* I received an advance copy of this book for review purposes. No other compensation was received.
Earlier this summer my 12-year-old daughter and I were chatting about what she wanted to be when she grows up. She looked at me and said Mom, “I am determined to be an astrophysicist. ”
That’s my girl! She loves science, math, and gets positively giddy when she can talk about anything space-related.
This week Rick Riordan Presents sent me an advance copy for a brand new book, Paolo Santiago and the River of Tears. In fact, my 12-year-old daughter was the one who grabbed the book box and opened it up, and to our surprise and glee as we read the description we looked at each other and knew this was the perfect book for her.
Here’s the Description:
Space-obsessed 12-year-old Paola Santiago and her two best friends, Emma and Dante, know the rule: Stay away from the river. It’s all they’ve heard since a schoolmate of theirs drowned a year ago. Pao is embarrassed to admit that she has been told to stay away for even longer than that, because her mother is constantly warning her about La Llorona, the wailing ghost woman who wanders the banks of the Gila at night, looking for young people to drag into its murky depths.
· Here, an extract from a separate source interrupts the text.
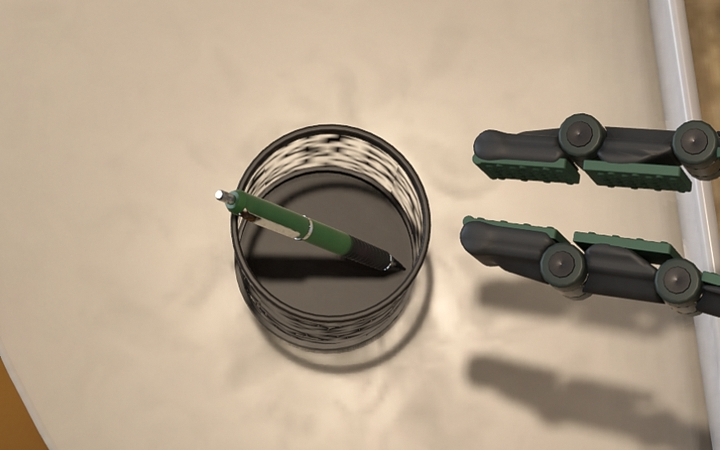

Hating her mother’s humiliating superstitions and knowing that she and her friends would never venture into the water, Pao organizes a meet-up to test out her new telescope near the Gila, since it’s the best stargazing spot. But when Emma never arrives and Pao sees a shadowy figure in the reeds, it seems like maybe her mom was right. . . .
Pao has always relied on hard science to make sense of the world, but to find her friend she will have to enter the world of her nightmares, which includes unnatural mist, mind-bending monsters, and relentless spirits controlled by a terrifying force that defies both logic and legend.
As a side note, being Mexican, La Llorona is a huge part of our cultural folklore. Hers is the story every kid is told in order to keep them safe and away from rivers and washes. Here in our desert, we can have terrible flash floods that can fill entire washes in seconds without any notice and La Llorona is a good deterrent for steering clear of those areas.
The story of La Llorona might have a few nuances from family to family, but she was a mother and a wife. She loved her husband fiercely and when she caught him cheating she took her children to the river and drowned them. She drowned herself as well, but still roams rivers and washes looking for other children to drown!
Talk to a Hispanic person and we all know about her, and so my daughter was like yep, science, and my heritage all tied up in one book means this is my kind of scene. This book is available anywhere books are sold starting Tuesday, August 4th, 2020.
Thanks for popping in and have a great one!